Die erste Infoveranstaltung der Bürgerinitiative „Gerthe West – so nicht!“ hat gezeigt, dass Verwaltung und Politik vor Ort noch viel aufklären müssen. „Wir unterstützen unseren Oberbürgermeister Thomas Eiskirch darin, die Bürgerinnen und Bürger vor Ort stärker an den weiteren Planungen zu beteiligen. In der Bürgerinitiative gibt es viele Fehlinterpretationen des Rahmenplan-Vorentwurfs. Diese Fehlinterpretationen haben unberechtigterweise Ängste bei den Anwohnern des Planungsgebietes ausgelöst. Deshalb ist es wichtig, viele Gespräche zu führen und in den anstehenden Bürgerwerkstätten gemeinsam nach konstruktiven und kreativen Lösungen zu suchen. Neubebauung, Natur und Nachbarinteressen müssen in Einklang gebracht werden“, macht Keven Forbrig für die SPD deutlich.

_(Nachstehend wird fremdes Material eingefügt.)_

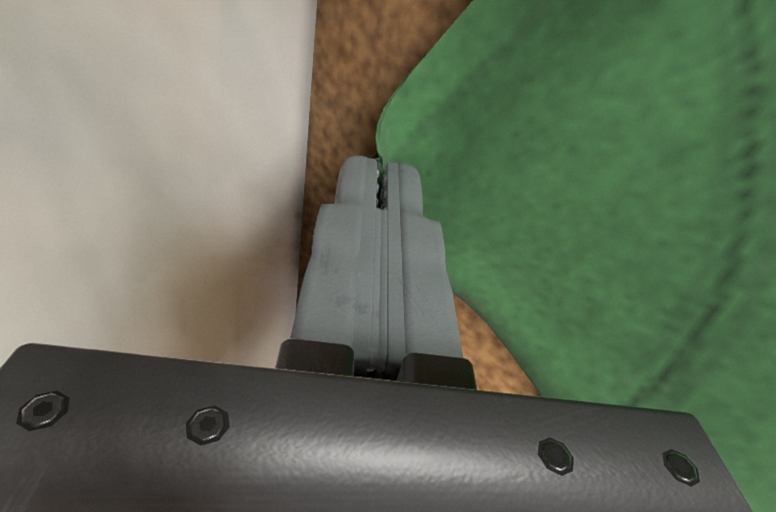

Für die SPD Bochum Nord bedeutet dies unter anderem, dass Grünflächen 50 Prozent der überplanten Fläche ausmachen. Wir wollen eine lockere Bebauung, die sich an die Umgebung anpasst. Das bedeutet für uns eine gute Mischung aus Einfamilienhäusern und Bungalows, Reihenhäusern und größeren Wohneinheiten. Mehrgenerationenhäuser und genossenschaftliche Eigentumsmodelle will die SPD neben öffentlich gefördertem Wohnraum besonders berücksichtigt wissen. Eine geschlossene sechsgeschossige Bebauung lehnen wir klar ab. Außerdem sollten ausreichend Pkw-Stellflächen in die Planung aufgenommen werden, die für die Nutzung von Elektromobilität vorbereitet werden.


Unstrittig ist für die SPD Bochum Nord: Übergänge zu Park und Landschaft sind sensibel zu gestalten; der Schutz von Natur- und Landschaftsschutzgebieten ist selbstverständlich zu berücksichtigen.